Increasing Use of Antipsychotic Medications. Mark Olfson and colleagues have been monitoring the use of antipsychotic medications for the treatment of children over many years. Since the mid-1990s antipsychotic medications have been increasingly prescribed for children, adolescents, and adults (Correll & Blader, 2015; Littrell, 2015). In the most recent report, Olfson, King, and Schoenbaum (2015) find a small reduction in the use of antipsychotics for younger children from 2006 to 2010, but an increase in use for older children from 2006 to 2010. According to the report, “The percentages of young people using antipsychotics in 2006 and 2010, respectively, were 0.14% and 0.11% for younger children, 0.85% and 0.80% for older children, 1.10% and 1.19% for adolescents, and 0.69% and 0.84% for young adults”, p.867.

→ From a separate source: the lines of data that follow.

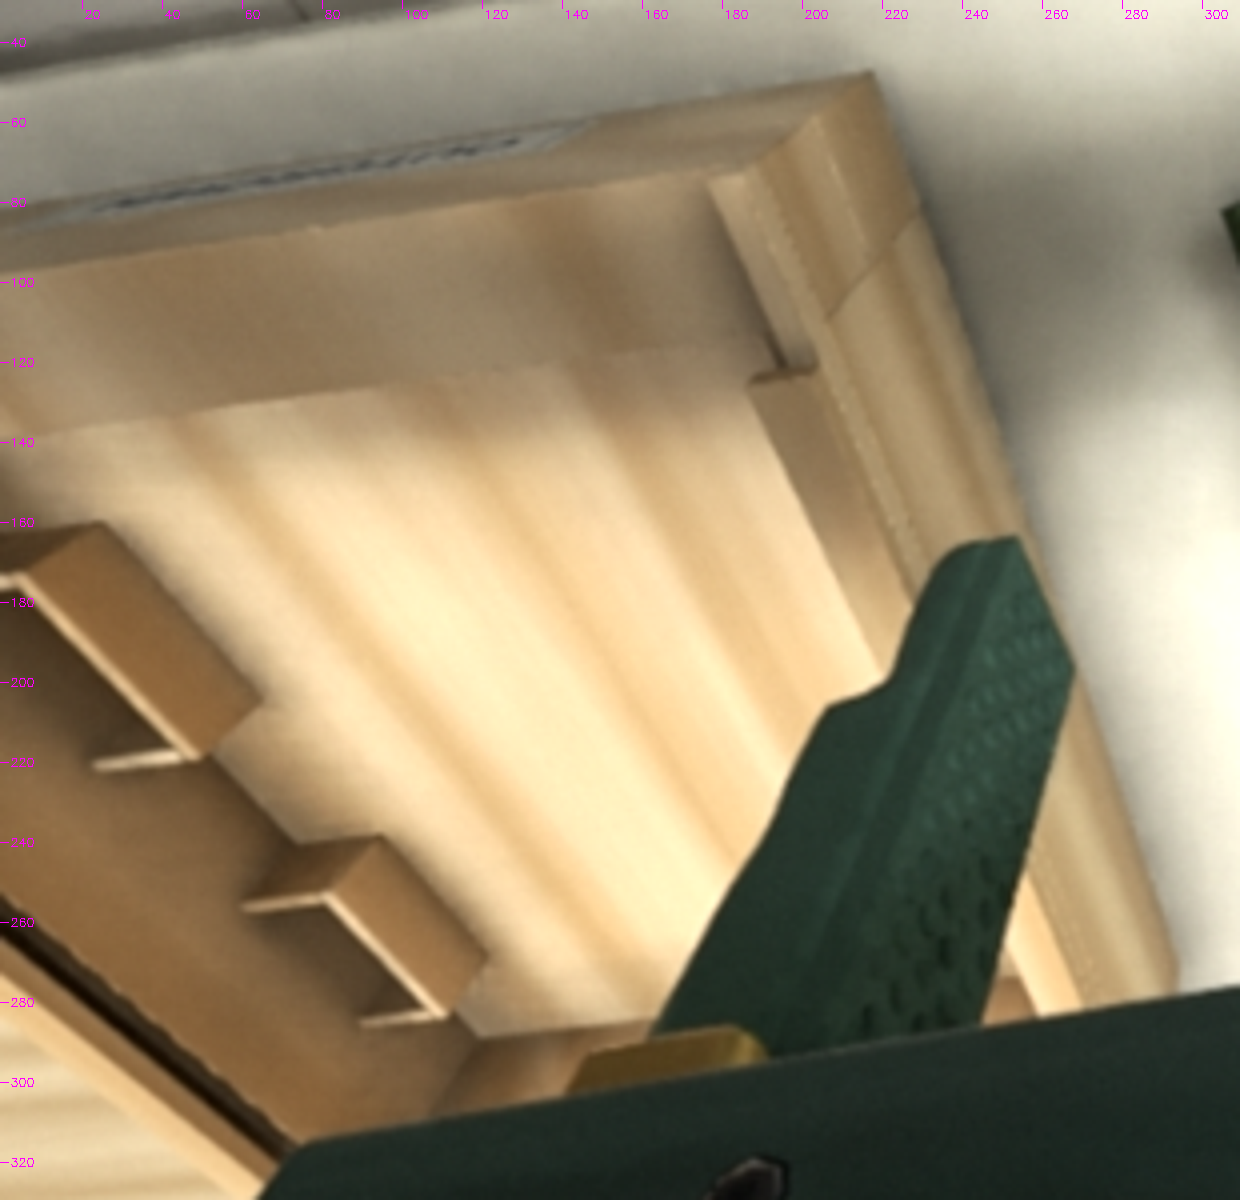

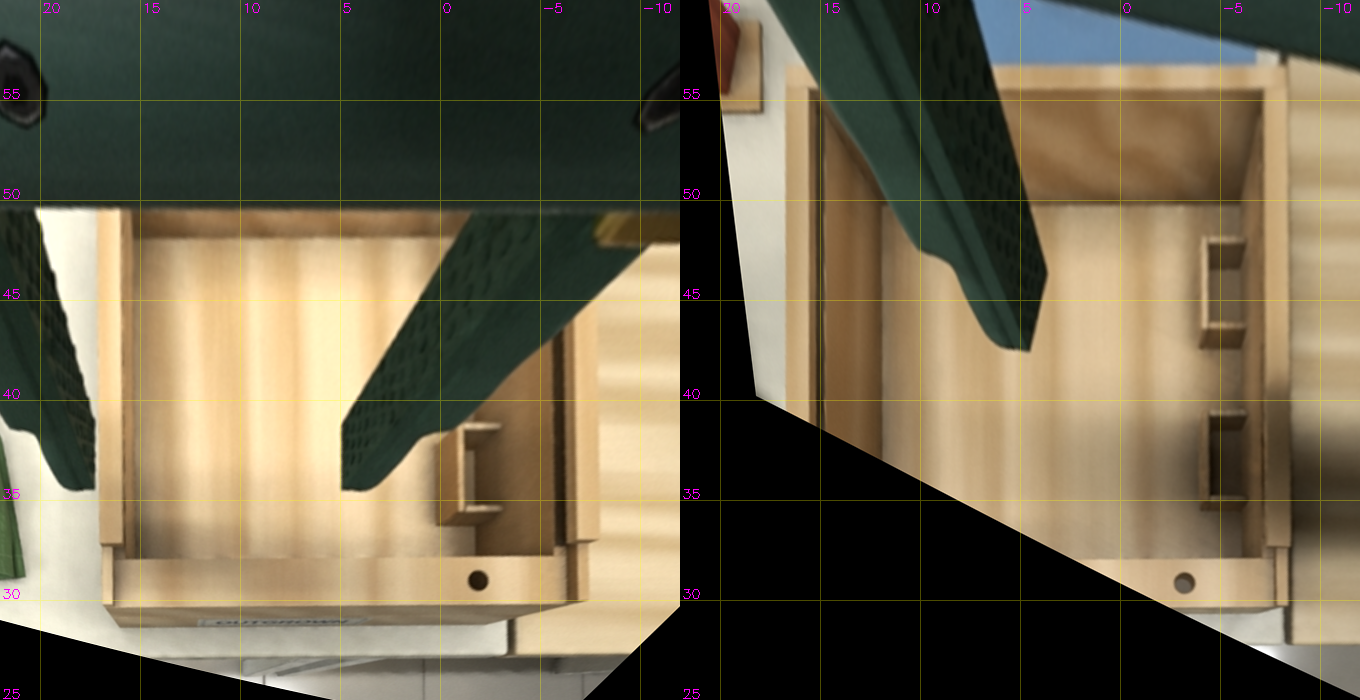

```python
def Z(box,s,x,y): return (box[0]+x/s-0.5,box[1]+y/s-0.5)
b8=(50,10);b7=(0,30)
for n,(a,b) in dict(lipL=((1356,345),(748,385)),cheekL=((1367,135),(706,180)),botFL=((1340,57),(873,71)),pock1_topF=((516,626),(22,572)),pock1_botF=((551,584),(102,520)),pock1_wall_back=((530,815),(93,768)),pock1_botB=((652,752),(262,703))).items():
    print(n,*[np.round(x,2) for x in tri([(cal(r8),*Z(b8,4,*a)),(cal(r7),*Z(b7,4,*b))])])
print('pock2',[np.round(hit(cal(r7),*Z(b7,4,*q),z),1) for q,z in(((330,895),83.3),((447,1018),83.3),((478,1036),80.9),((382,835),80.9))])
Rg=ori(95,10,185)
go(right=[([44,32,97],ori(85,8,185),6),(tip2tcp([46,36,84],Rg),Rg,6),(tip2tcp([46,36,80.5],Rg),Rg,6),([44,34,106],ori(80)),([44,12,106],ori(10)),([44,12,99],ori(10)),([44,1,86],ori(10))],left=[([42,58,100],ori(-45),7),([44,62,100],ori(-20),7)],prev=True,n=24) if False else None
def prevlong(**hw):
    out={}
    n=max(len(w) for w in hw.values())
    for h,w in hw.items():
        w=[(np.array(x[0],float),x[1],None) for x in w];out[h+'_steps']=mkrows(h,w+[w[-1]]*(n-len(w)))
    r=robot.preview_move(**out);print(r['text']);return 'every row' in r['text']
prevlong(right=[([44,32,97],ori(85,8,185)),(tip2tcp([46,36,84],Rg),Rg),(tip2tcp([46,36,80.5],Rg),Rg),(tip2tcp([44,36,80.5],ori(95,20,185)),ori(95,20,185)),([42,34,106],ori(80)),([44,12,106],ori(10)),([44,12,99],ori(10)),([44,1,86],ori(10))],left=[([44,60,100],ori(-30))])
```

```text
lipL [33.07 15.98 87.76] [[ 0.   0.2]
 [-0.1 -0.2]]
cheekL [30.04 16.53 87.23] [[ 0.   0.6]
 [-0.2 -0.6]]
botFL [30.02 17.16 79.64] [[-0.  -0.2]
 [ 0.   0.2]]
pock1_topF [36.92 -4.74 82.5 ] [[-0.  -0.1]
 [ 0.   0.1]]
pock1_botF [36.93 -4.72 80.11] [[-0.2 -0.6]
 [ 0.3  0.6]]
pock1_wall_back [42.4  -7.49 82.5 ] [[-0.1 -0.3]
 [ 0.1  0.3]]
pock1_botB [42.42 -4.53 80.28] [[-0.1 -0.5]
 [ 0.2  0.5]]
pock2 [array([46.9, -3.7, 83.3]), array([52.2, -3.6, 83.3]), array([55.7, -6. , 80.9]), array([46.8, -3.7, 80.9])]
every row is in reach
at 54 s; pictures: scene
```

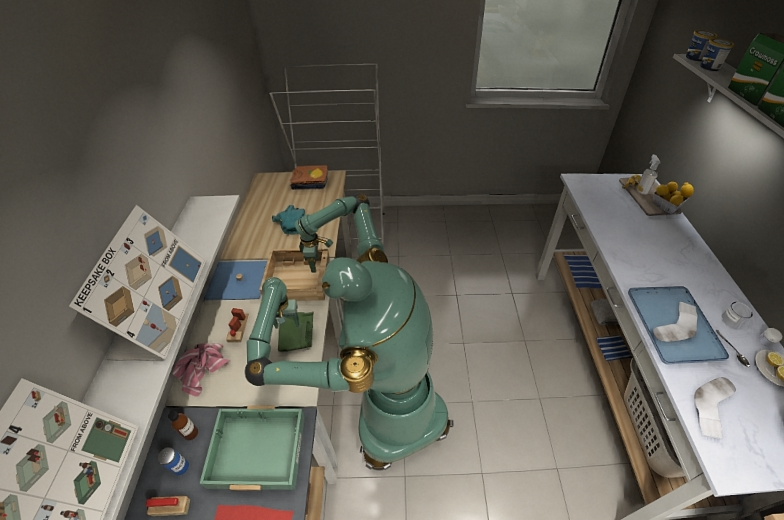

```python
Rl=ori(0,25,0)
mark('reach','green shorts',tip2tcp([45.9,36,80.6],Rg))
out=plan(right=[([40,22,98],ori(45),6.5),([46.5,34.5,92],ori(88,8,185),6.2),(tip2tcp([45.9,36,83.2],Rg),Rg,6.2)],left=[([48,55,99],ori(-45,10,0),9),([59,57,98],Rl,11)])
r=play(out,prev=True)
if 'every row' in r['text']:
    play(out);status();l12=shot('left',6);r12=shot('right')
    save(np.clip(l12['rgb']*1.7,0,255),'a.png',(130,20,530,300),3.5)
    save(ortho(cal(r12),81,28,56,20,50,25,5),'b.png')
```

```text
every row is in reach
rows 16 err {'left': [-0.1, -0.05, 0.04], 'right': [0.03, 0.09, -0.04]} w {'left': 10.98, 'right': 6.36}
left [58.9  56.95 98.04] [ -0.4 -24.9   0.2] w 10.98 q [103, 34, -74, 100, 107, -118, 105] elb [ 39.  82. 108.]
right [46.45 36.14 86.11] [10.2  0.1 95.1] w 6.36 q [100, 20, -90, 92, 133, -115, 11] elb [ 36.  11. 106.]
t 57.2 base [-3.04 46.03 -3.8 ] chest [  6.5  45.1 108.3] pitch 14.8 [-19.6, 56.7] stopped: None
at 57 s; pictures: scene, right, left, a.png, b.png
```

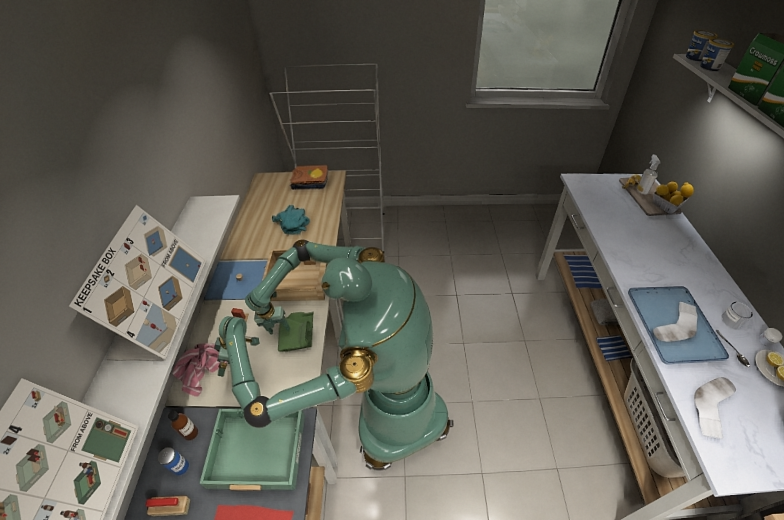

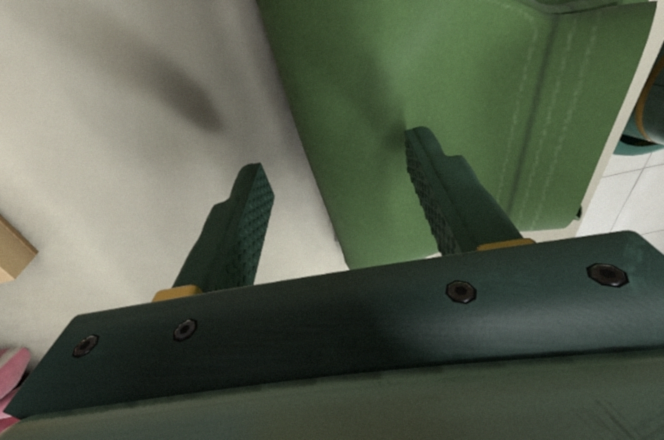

Antipsychotics Are Primarily Used for Behavioral Control in Young Children. In an editorial discussing the Olfson et al. publication, Correll and Blader (2015) indicated that antipsychotic drugs have only received FDA approval for schizophrenia, bipolar mania, irritability associated with autism, and Tourette syndrome in children. Correll and Blader noted that most of the prescriptions of antipsychotics for children reported by Olfson et al. were for conditions which had not been approved by the FDA (called off-label use). Olfson et al. reported that for younger children those receiving antipsychotic medications most often carried a diagnosis of ADHD with aggression and/or disruptive behavior disorders. For adolescents, most carried a diagnosis of depression. Less than 25% of the children being treated with antipsychotics were receiving any type of talk therapy or family instructions on behavioral control.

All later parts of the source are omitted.